Restaurant information
- Established: 1962
- Food type: Soul food, Southern
- Location: 328 Malcolm X Boulevard, New York City, New York, 10027
- Coordinates: 40°48′31″N 73°56′40″W﻿ / ﻿40.808718°N 73.944538°W
- Website: sylviasrestaurant.com

= Sylvia's Restaurant of Harlem =

Sylvia's Restaurant of Harlem, often called Sylvia's Soul Food or just Sylvia's, is a soul food restaurant located at 328 Malcolm X Boulevard, between 126th and 127th Streets, in Harlem, Manhattan, New York City. Founded in 1962 by Sylvia Woods, it sells a line of prepared foods, beauty and skin care items, cookbooks, and a children's book written by Woods. The restaurant attracts a clientele that ranges from Harlem locals to visiting celebrities.

==History==
Sylvia's Restaurant of Harlem was founded as a soul food restaurant located at 328 Malcolm X Boulevard, between 126th and 127th Streets, in Harlem in 1962 by Sylvia Woods.

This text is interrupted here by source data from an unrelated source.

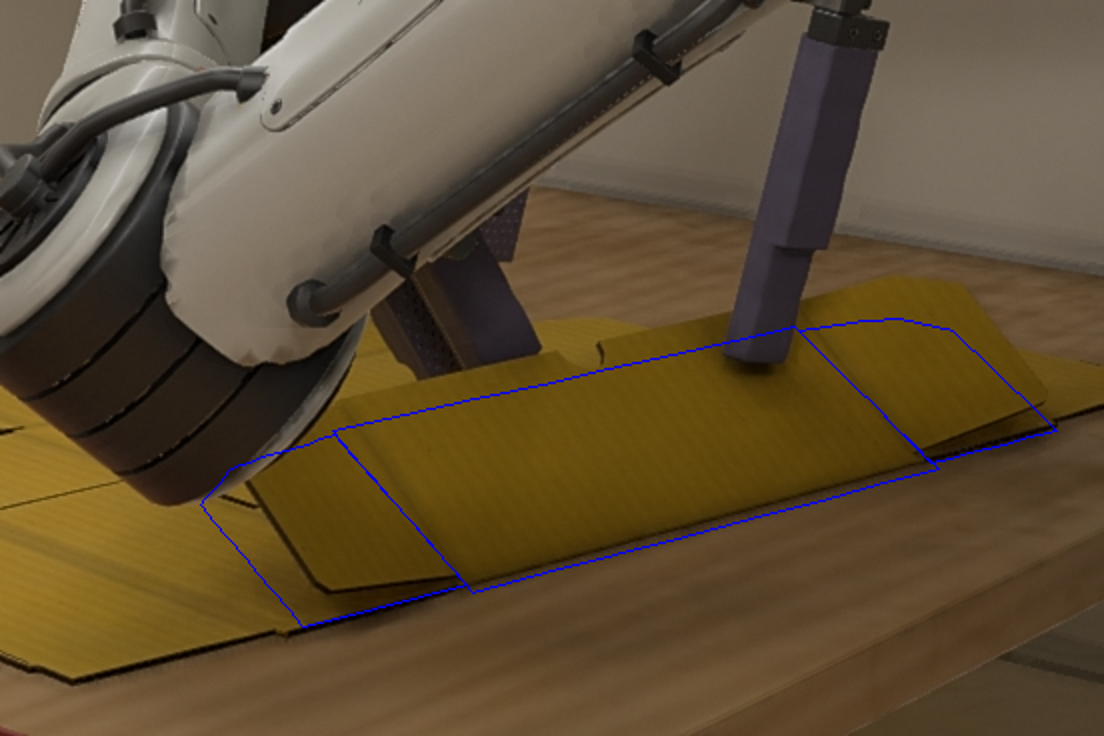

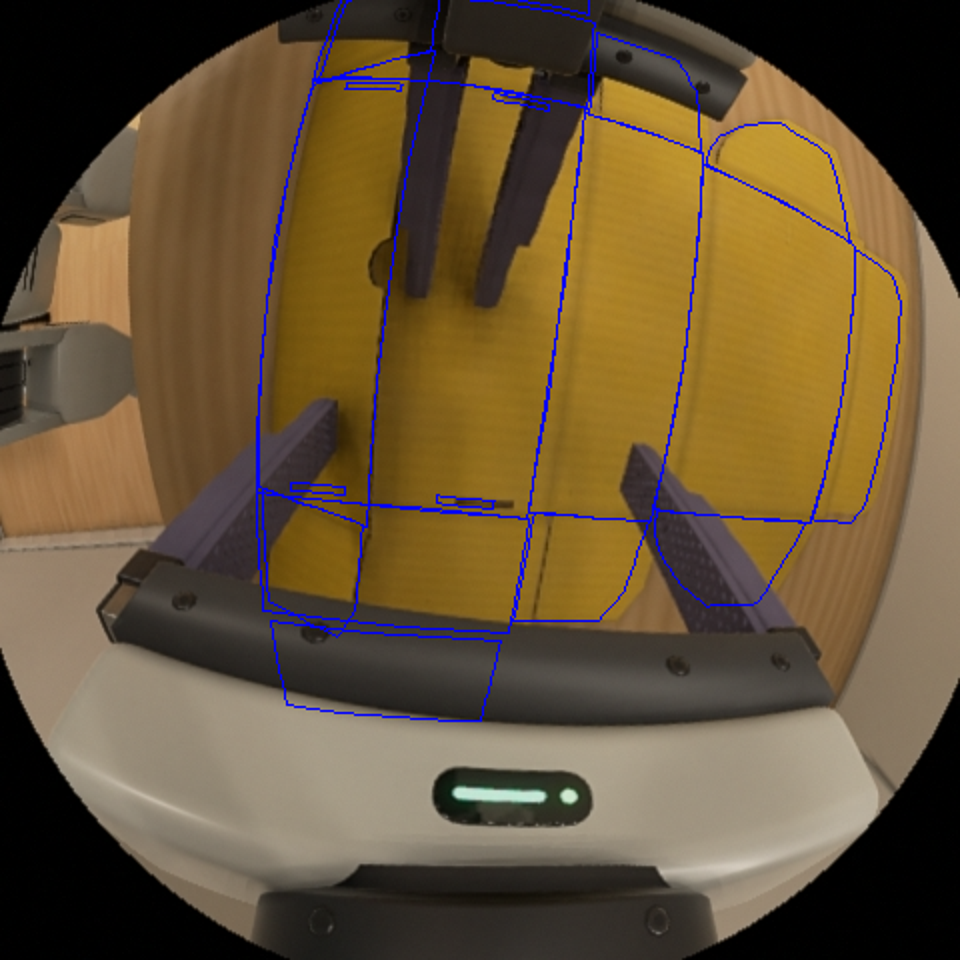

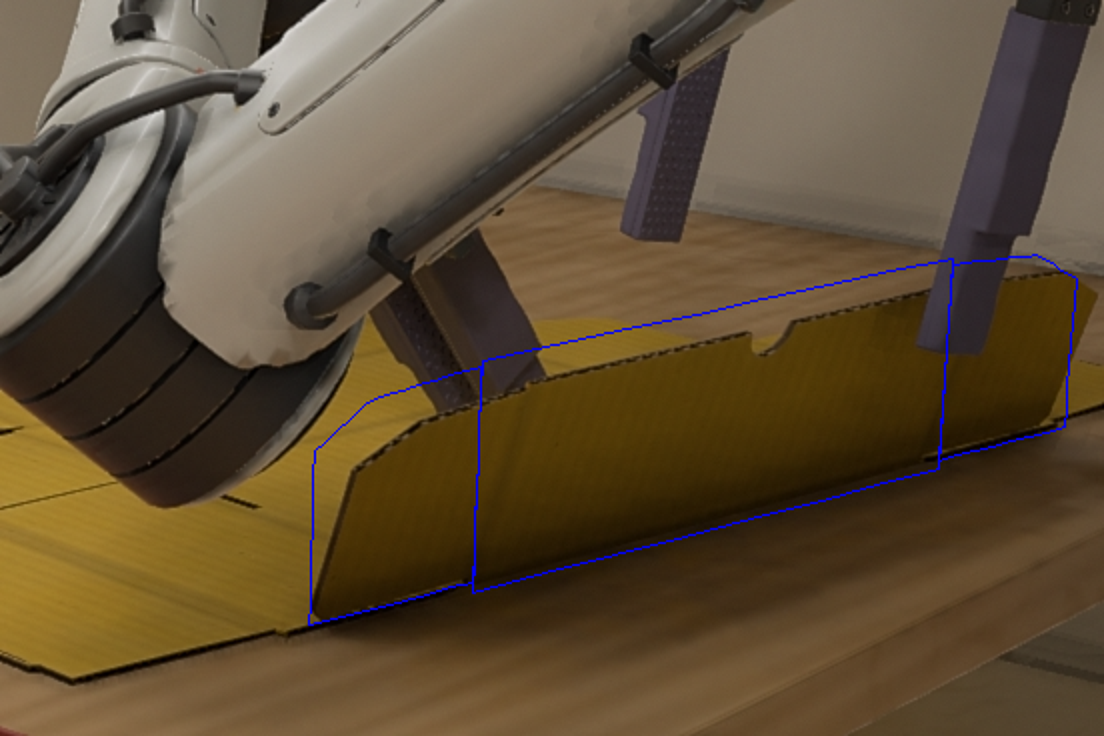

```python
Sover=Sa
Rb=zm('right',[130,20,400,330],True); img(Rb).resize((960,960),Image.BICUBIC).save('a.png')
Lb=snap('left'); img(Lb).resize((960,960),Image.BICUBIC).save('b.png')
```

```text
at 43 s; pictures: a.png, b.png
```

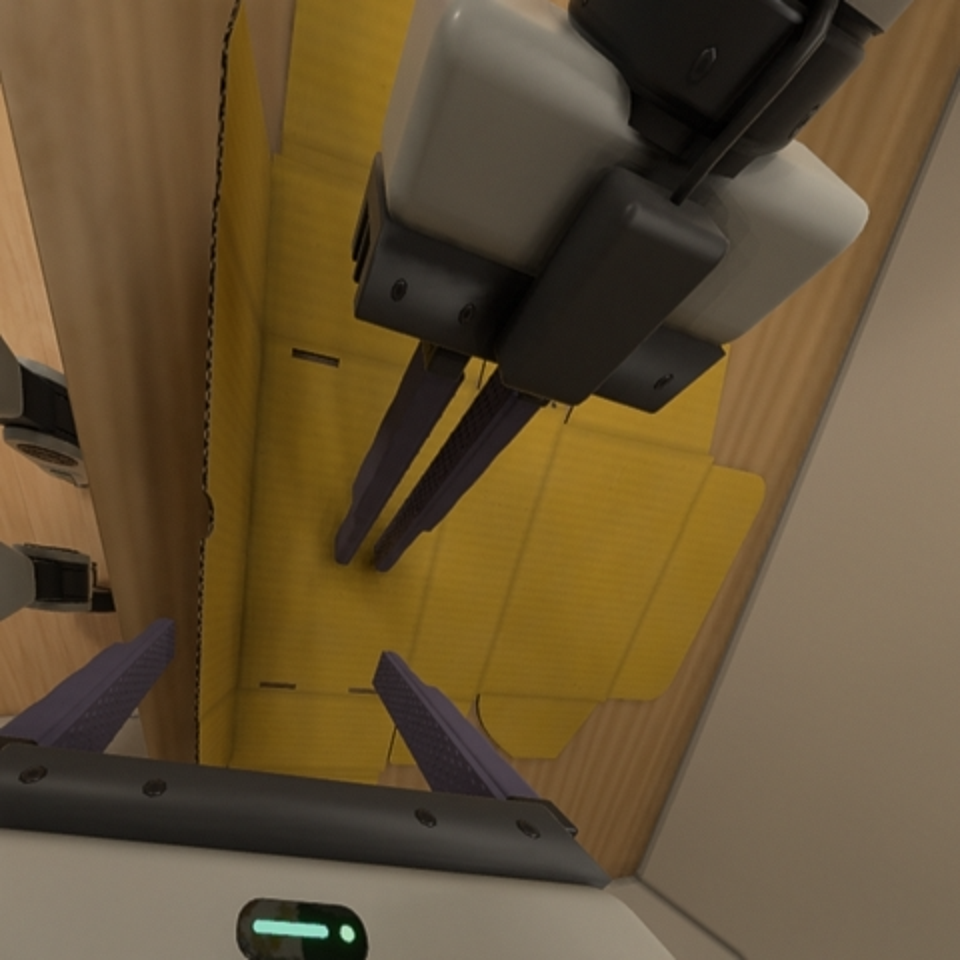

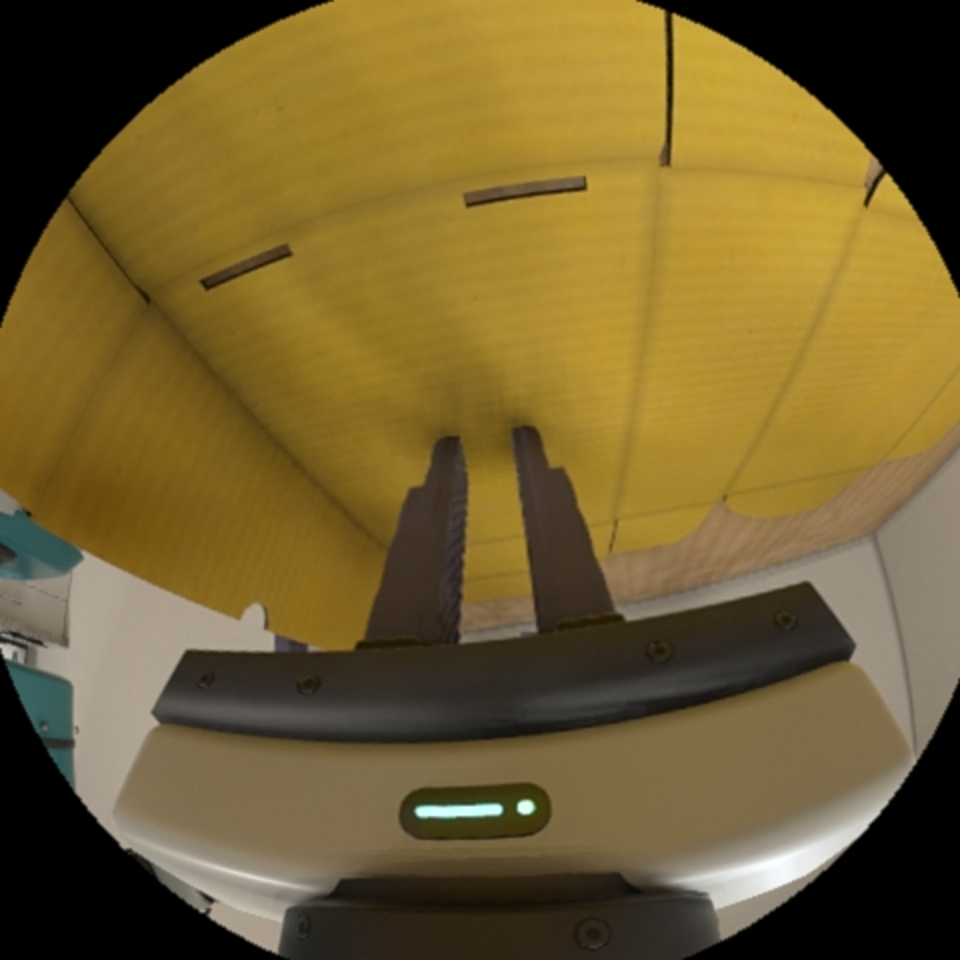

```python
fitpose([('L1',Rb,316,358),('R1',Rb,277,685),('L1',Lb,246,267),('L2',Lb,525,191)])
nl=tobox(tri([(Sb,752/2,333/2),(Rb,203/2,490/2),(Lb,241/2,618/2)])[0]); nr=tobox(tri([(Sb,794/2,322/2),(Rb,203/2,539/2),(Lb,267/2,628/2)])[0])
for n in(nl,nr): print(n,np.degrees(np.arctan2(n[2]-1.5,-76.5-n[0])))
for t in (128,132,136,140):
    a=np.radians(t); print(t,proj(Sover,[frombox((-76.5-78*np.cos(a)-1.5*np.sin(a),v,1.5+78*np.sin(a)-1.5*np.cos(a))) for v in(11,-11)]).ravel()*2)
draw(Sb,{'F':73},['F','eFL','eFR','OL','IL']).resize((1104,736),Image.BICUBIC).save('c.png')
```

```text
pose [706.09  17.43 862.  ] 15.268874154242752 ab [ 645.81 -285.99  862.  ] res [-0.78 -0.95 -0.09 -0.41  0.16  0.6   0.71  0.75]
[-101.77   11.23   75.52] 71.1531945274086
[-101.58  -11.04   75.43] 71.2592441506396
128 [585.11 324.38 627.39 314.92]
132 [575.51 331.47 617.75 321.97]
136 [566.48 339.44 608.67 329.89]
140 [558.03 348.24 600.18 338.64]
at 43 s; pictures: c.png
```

It has since expanded to a much larger space at its present location, and an adjacent building. The restaurant also sells a line of prepared foods, beauty and skin care items, cookbooks, and a children's book written by Woods. Woods purchased the original luncheonette by borrowing money from her mother, who had to mortgage her farm to provide it; Woods repaid the loan a year after opening. Since opening, the restaurant has remained within the family, and as of 2021 is owned by Sylvia's son, Kenneth Woods, and managed by Sylvia's grandson, CEO K. De’Sean Woods.

Staff of the restaurant (pictured sometime prior to 2006).

The restaurant attracts a clientele that ranges from Harlem locals to visiting celebrities. Whoopi Goldberg, Bill Clinton, Nelson Mandela, Caroline Kennedy, Jesse Jackson, Al Sharpton, Magic Johnson, Barack Obama, Bernie Sanders and Bruno Mars are among those who have dined there. Sylvia's was also featured on a Manhattan-themed episode of the Travel Channel's Man v. Food in early 2009. On September 19, 2007, commentator Bill O'Reilly received criticism regarding comments he made on his syndicated radio show, about having lunch at Sylvia's with Al Sharpton. O'Reilly concluded that stereotypes regarding African Americans were not true based on observations he had made at the restaurant.

In response to the COVID-19 pandemic, Sylvia's Restaurant participated in relief efforts by donating meals to Harlem Hospital. Sylvia’s also operated a food pantry donating over 1,000 meals a week to those in need. The restaurant announced plans to open a pop-up pantry featuring meal kits to serve the community.